Colleges To Put “Trigger Warnings” on Shakespeare

Colleges To Put

( – Tragedy compelled Ancient Greece and those living in the Shakespeare era. For centuries, classics like “Hamlet” have been recreated for audiences to enjoy. However, the modern era is much different than previous generations. A university in England has begun placing so-called “trigger warnings” on work in the tragedy genre, including that of Ancient Greece and Shakespeare.

According to The Telegraph, the University of Derby believes these works could cause students to experience distress. The institution’s staff warn that the literature focuses heavily on suffering. Arthur Miller’s “Death of a Salesman” and stories regarding the death of fictional monarchs in Athenian dramas are also included in the literature module the school has labeled with trigger warnings. Works by Sophocles and Aeschylus appear on the list, as well for topics surrounding dark sexual material as well as murder themes.

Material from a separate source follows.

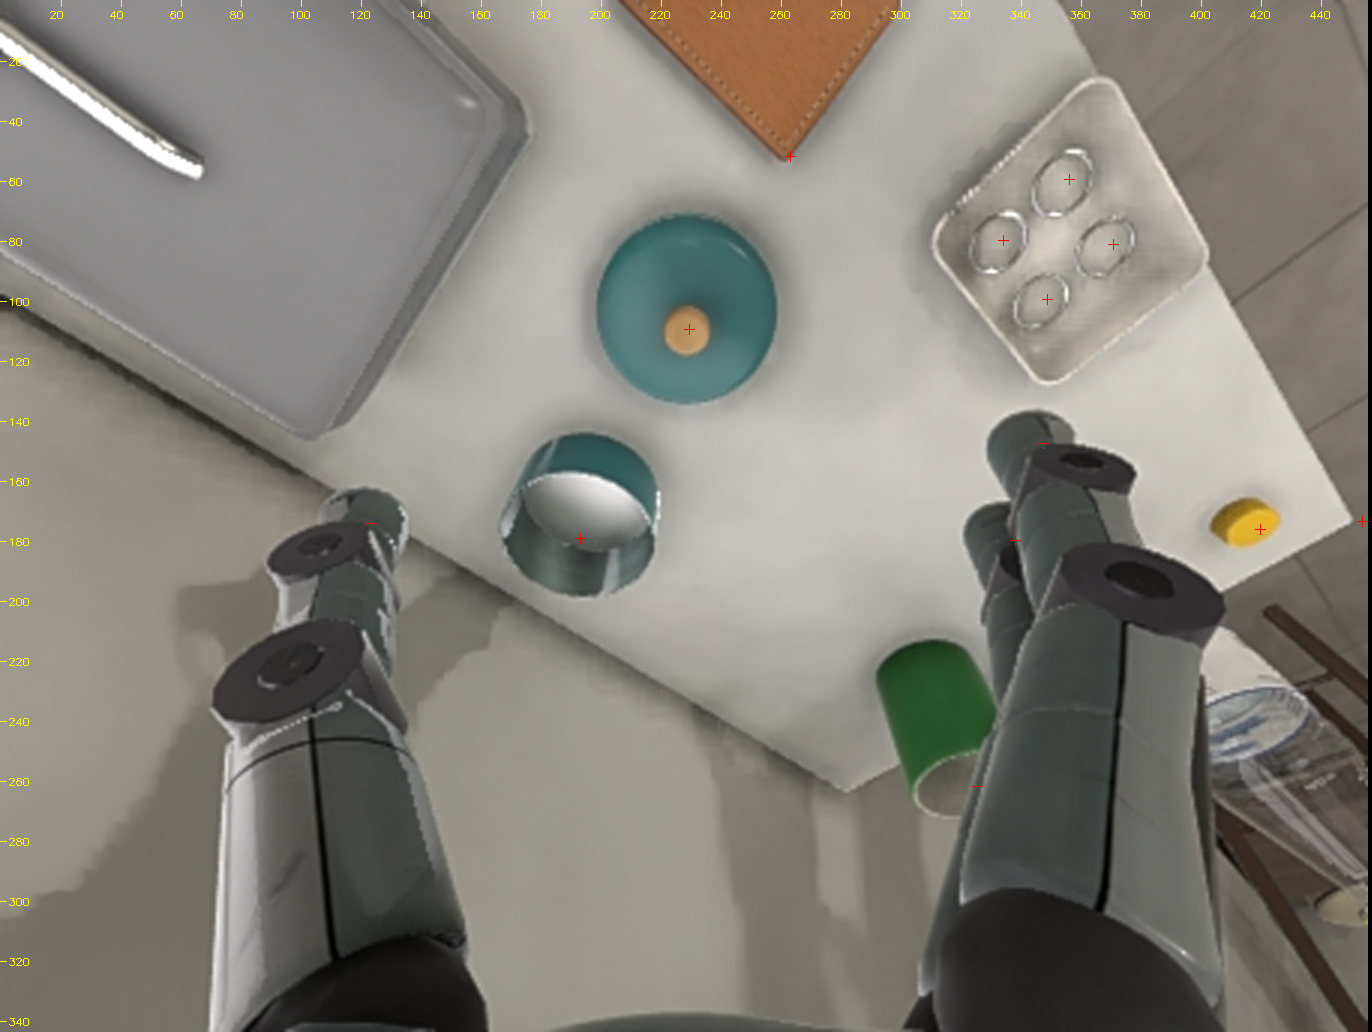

In London, the University of Greenwich has taken similar steps in protecting its students. The institution issued a trigger warning for a poem by Samuel Taylor Coleridge, written in 1798, titled “Rime of the Ancient Mariner.” The literature features references to the death of people, possession by supernatural forces, and even someone using a crossbow to kill an albatross. A separate piece from the Telegraph notes that Greenwich implemented these warnings at the behest of its students.

The University of Warwick deemed “Ivanhoe,” a historical work of fiction by Sir Walter Scott, potentially distressing to some students. The institution claims the work contains racism and misogyny.

At the University of Kent, education expert Professor Frank Furedi expressed his dismay against the trigger warnings. The critic asserted that in order for a tragedy to intrigue the reader and draw them in, it needs to be emotionally compelling and cause the person to be upset. Furedi declared that a “safe tragedy” simply didn’t exist, and that was something that anyone studying the literature genre had to learn to live with.